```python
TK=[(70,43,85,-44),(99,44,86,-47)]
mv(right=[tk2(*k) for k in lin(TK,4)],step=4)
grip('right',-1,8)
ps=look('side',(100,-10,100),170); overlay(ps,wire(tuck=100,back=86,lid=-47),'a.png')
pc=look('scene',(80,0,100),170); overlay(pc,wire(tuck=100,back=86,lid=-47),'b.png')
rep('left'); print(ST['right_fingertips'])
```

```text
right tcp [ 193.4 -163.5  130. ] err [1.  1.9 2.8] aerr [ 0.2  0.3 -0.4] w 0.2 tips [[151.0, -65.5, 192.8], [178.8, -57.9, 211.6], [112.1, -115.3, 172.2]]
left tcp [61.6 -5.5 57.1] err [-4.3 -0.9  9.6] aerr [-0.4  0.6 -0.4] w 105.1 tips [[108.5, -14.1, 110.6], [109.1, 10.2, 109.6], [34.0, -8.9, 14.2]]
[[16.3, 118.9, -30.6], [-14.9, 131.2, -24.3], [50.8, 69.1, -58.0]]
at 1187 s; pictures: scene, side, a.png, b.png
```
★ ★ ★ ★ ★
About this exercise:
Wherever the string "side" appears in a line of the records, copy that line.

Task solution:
ps=look('side',(100,-10,100),170); overlay(ps,wire(tuck=100,back=86,lid=-47),'a.png')
at 1187 s; pictures: scene, side, a.png, b.png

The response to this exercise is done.